其实我在音乐上的成长经历特别能够反映当今的乐坛。你能理解为什么网络歌曲能那么流行,因为那些歌曲最简单、最直接,跟人身体上的感觉是最相近的。所有的流行歌曲的速度基本是每分钟80到90,跟你的心跳是一样的。我第一次听甲壳虫的《Yesterday》的时候,是很失望的,我觉得怎么能唱歌连颤音都没有呢?就是唱得太随意、太不讲究。但是,那个师兄跟我说完之后,隔了一段时间,我再听《Yesterday》时,是感动得热泪盈眶。从那以后,我基本上就很少听港台歌曲了。听罗大佑和甲壳虫给我打开了特别好的一扇门,它告诉我,音乐最重要的是简单与真诚。我听了很多那样的好的音乐。
音乐就像人一样,一定会有一个成长期。你责怪一个人审美是没有意义的。作为一个歌手,你既要考虑唱片销量,又要有一点坚持。就像我写《传奇》这首歌一样,它当时是一首特别不起眼的歌曲,但今天恰恰成为卡拉OK中很多人唱的歌。

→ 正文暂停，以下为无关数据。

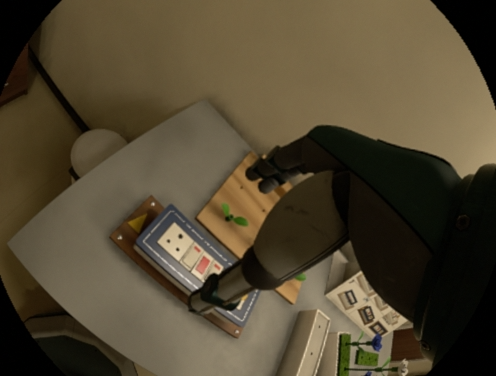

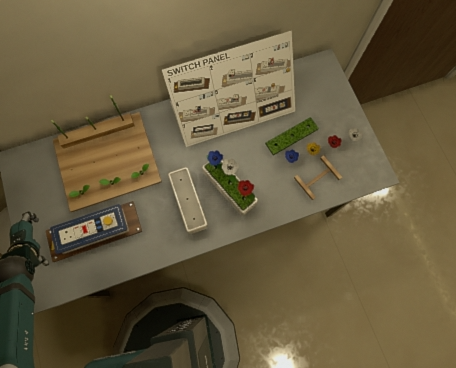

你做的很多事情在当时看来也许是没有用的,但它一定在潜在地慢慢培养你。我觉得音乐是弥漫的,很随机的,但它也是很公正的。比如说我新唱片的一首歌里面,有两段旋律就是十几年前创作的。它就像有生命的精灵一样,潜伏在某个角落,在你需要的时候,它可能出现、成长,然后帮助你。